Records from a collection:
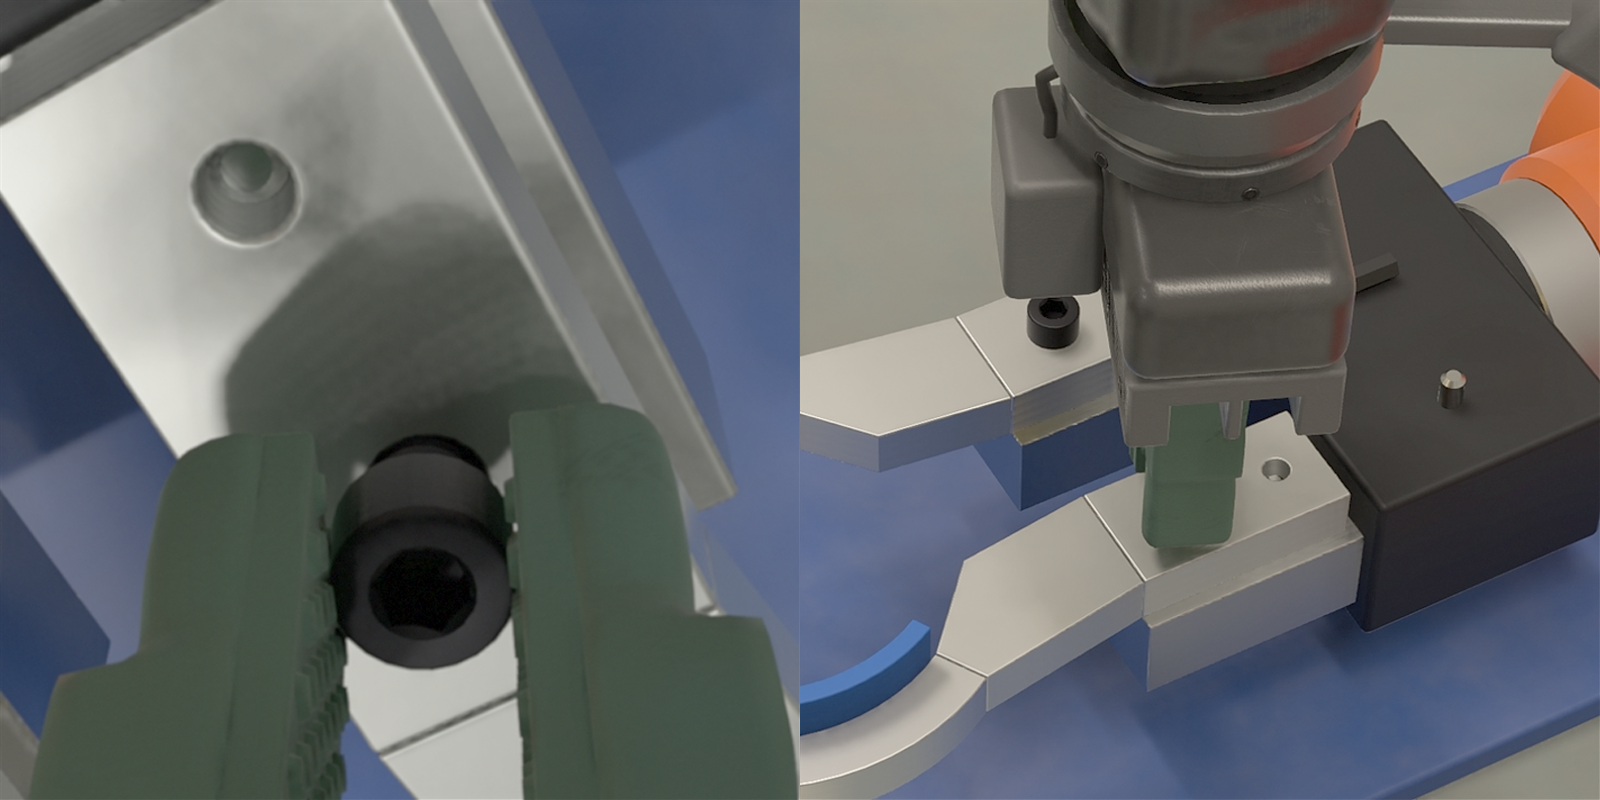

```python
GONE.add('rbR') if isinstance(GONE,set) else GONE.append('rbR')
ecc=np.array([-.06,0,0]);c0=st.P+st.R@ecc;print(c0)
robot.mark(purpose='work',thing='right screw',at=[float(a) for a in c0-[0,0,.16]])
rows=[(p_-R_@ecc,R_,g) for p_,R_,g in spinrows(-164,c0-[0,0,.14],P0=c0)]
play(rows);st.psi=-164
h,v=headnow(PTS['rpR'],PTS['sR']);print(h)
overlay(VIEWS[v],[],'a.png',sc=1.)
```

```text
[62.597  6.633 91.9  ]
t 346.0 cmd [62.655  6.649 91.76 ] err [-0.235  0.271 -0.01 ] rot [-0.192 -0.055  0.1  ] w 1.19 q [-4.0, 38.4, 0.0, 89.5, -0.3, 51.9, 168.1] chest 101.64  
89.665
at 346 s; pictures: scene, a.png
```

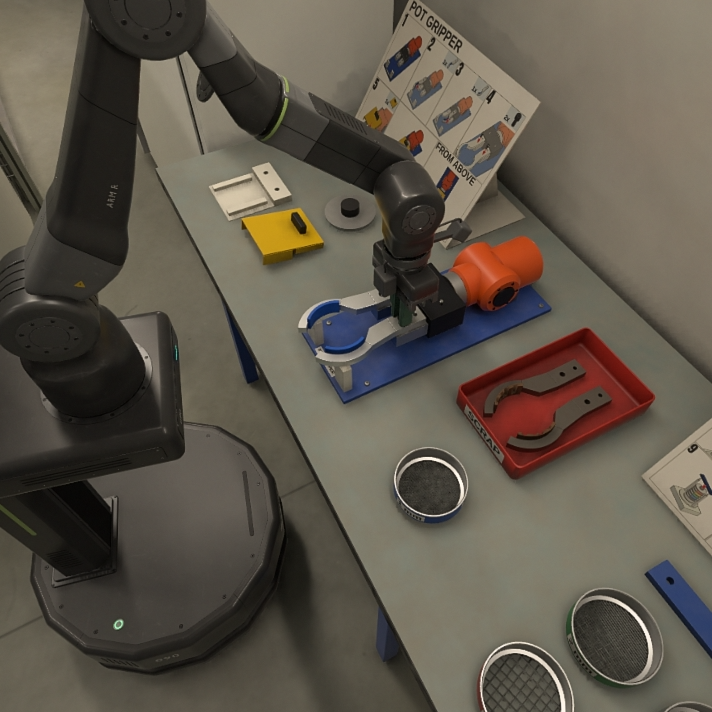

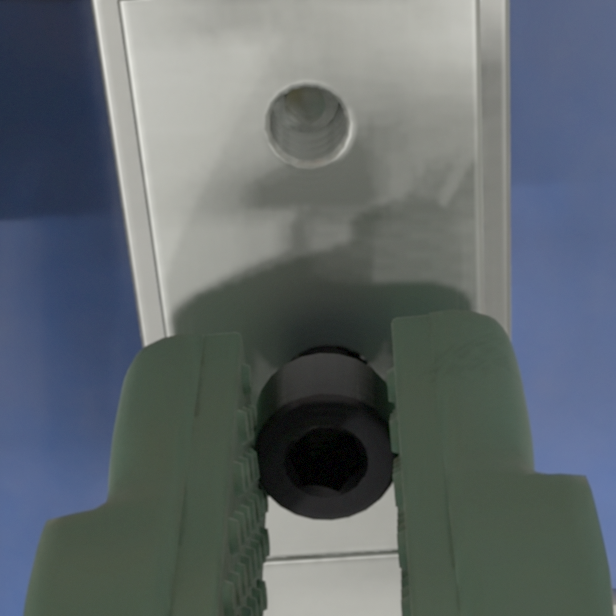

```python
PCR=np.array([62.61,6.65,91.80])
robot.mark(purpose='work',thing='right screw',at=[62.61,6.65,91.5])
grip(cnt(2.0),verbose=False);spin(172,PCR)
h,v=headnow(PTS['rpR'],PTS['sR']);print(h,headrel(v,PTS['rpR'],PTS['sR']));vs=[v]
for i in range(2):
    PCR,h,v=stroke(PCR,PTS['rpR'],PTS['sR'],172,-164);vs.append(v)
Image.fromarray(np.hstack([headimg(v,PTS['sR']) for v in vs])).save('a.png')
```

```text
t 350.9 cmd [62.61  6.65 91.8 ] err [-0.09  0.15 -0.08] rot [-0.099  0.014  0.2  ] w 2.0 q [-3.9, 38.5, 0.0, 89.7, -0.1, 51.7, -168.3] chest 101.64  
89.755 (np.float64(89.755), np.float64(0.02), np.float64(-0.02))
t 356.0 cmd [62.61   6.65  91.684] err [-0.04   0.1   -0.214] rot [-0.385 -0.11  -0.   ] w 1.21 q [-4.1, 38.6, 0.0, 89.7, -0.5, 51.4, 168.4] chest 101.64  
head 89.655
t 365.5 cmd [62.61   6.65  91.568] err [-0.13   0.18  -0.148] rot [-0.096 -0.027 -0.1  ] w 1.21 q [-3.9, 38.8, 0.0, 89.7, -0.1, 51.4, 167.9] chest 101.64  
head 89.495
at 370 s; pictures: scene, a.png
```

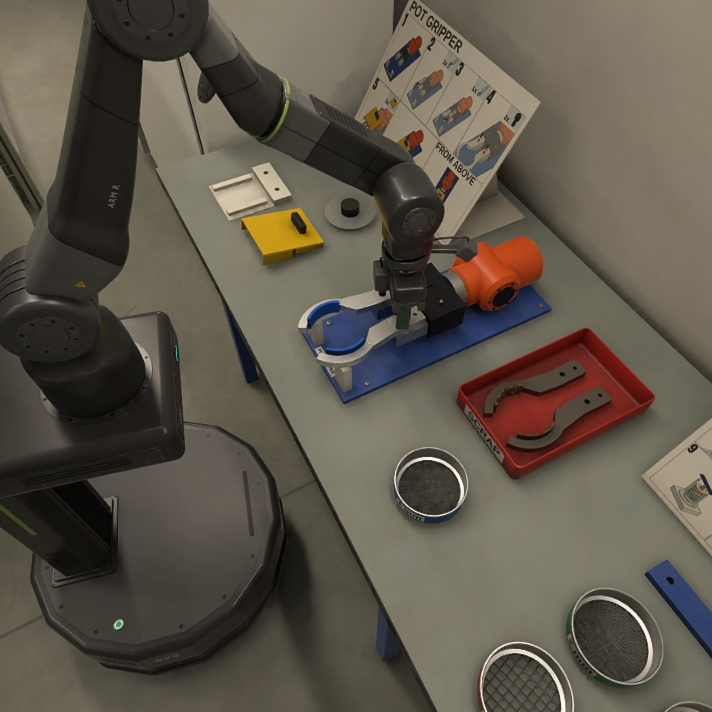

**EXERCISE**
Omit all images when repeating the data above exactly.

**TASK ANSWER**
```python
GONE.add('rbR') if isinstance(GONE,set) else GONE.append('rbR')
ecc=np.array([-.06,0,0]);c0=st.P+st.R@ecc;print(c0)
robot.mark(purpose='work',thing='right screw',at=[float(a) for a in c0-[0,0,.16]])
rows=[(p_-R_@ecc,R_,g) for p_,R_,g in spinrows(-164,c0-[0,0,.14],P0=c0)]
play(rows);st.psi=-164
h,v=headnow(PTS['rpR'],PTS['sR']);print(h)
overlay(VIEWS[v],[],'a.png',sc=1.)
```

```text
[62.597  6.633 91.9  ]
t 346.0 cmd [62.655  6.649 91.76 ] err [-0.235  0.271 -0.01 ] rot [-0.192 -0.055  0.1  ] w 1.19 q [-4.0, 38.4, 0.0, 89.5, -0.3, 51.9, 168.1] chest 101.64  
89.665
at 346 s; pictures: scene, a.png
```



```python
PCR=np.array([62.61,6.65,91.80])
robot.mark(purpose='work',thing='right screw',at=[62.61,6.65,91.5])
grip(cnt(2.0),verbose=False);spin(172,PCR)
h,v=headnow(PTS['rpR'],PTS['sR']);print(h,headrel(v,PTS['rpR'],PTS['sR']));vs=[v]
for i in range(2):
    PCR,h,v=stroke(PCR,PTS['rpR'],PTS['sR'],172,-164);vs.append(v)
Image.fromarray(np.hstack([headimg(v,PTS['sR']) for v in vs])).save('a.png')
```

```text
t 350.9 cmd [62.61  6.65 91.8 ] err [-0.09  0.15 -0.08] rot [-0.099  0.014  0.2  ] w 2.0 q [-3.9, 38.5, 0.0, 89.7, -0.1, 51.7, -168.3] chest 101.64  
89.755 (np.float64(89.755), np.float64(0.02), np.float64(-0.02))
t 356.0 cmd [62.61   6.65  91.684] err [-0.04   0.1   -0.214] rot [-0.385 -0.11  -0.   ] w 1.21 q [-4.1, 38.6, 0.0, 89.7, -0.5, 51.4, 168.4] chest 101.64  
head 89.655
t 365.5 cmd [62.61   6.65  91.568] err [-0.13   0.18  -0.148] rot [-0.096 -0.027 -0.1  ] w 1.21 q [-3.9, 38.8, 0.0, 89.7, -0.1, 51.4, 167.9] chest 101.64  
head 89.495
at 370 s; pictures: scene, a.png
```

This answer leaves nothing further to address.